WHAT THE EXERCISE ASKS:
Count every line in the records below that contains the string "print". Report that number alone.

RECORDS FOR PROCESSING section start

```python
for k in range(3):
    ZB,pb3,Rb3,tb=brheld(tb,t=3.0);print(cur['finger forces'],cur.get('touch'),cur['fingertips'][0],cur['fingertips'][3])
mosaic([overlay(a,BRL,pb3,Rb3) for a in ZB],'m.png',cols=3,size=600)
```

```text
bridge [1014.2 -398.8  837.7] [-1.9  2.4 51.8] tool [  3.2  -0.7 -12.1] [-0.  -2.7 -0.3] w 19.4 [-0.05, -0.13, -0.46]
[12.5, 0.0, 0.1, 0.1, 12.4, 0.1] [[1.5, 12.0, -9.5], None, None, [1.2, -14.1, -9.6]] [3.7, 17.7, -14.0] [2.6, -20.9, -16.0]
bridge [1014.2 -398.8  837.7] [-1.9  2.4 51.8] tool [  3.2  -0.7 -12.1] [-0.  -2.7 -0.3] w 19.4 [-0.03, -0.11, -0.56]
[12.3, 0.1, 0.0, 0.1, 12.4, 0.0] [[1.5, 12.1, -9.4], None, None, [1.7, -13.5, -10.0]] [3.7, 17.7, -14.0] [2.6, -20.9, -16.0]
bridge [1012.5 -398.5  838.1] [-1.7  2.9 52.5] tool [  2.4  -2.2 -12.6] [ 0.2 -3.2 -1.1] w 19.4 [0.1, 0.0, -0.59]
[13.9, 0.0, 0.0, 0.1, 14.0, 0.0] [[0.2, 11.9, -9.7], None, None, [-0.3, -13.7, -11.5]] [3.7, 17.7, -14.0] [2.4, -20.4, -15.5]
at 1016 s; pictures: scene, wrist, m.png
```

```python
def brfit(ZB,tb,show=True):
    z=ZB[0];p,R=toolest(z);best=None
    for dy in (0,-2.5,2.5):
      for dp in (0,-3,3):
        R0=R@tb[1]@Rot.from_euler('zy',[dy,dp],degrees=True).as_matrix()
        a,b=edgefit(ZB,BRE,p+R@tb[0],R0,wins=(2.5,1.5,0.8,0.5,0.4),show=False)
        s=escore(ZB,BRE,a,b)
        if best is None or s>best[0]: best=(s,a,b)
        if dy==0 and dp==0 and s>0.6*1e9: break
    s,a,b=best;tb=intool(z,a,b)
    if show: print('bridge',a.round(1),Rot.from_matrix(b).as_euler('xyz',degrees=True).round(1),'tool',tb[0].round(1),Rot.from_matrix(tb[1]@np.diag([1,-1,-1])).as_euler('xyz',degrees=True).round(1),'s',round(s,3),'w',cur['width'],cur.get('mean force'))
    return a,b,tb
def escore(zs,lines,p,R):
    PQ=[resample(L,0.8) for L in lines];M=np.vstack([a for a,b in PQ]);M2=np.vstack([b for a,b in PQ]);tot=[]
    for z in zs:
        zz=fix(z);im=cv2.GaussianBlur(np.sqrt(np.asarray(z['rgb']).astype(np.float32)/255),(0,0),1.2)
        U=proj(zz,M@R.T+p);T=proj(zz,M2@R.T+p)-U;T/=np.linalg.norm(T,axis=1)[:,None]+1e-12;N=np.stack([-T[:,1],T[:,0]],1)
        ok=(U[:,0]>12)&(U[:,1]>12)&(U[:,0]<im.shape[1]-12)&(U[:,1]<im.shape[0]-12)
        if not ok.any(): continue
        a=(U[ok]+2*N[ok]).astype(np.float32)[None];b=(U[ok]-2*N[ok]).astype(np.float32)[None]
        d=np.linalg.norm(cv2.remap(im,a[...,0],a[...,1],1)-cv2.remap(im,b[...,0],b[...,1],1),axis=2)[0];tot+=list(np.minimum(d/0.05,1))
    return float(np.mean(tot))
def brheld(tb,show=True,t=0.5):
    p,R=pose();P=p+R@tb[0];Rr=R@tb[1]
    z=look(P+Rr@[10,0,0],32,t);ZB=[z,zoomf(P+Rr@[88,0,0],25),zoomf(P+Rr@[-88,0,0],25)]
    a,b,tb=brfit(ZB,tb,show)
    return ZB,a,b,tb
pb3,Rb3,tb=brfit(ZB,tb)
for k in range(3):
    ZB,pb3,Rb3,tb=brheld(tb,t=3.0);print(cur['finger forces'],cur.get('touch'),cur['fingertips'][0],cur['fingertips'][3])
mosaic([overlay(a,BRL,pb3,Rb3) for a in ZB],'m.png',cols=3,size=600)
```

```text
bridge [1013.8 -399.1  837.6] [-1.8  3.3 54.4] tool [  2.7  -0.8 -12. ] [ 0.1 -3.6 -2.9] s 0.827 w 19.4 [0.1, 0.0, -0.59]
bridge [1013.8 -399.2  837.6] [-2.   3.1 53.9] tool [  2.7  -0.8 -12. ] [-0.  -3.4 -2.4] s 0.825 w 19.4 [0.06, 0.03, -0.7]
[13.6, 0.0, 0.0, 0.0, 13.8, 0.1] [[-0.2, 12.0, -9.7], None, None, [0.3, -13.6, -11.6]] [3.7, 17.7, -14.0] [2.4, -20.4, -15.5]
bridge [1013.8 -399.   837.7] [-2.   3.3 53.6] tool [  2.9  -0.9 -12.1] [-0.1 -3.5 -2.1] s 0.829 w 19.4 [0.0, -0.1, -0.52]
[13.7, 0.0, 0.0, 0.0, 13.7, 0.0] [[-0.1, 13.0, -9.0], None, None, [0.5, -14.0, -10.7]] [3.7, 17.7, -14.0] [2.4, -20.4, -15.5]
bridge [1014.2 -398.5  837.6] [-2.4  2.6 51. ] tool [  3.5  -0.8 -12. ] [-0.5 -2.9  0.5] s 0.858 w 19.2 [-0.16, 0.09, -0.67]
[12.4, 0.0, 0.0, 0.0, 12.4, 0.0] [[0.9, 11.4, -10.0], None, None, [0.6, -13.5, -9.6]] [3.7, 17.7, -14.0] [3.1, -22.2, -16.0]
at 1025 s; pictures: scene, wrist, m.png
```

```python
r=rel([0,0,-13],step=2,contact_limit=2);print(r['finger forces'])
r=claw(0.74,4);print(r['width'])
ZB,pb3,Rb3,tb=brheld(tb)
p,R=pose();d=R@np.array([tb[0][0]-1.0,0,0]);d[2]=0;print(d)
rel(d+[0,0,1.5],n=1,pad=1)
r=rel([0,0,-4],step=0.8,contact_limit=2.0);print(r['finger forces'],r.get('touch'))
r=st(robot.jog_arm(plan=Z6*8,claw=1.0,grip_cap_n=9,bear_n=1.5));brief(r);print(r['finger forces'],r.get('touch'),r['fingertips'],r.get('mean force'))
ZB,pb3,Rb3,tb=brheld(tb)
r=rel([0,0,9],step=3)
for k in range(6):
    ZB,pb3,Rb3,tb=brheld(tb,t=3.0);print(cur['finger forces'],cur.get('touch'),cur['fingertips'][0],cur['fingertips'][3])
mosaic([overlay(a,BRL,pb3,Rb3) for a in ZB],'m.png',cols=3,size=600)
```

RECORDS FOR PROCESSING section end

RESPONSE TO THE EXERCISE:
9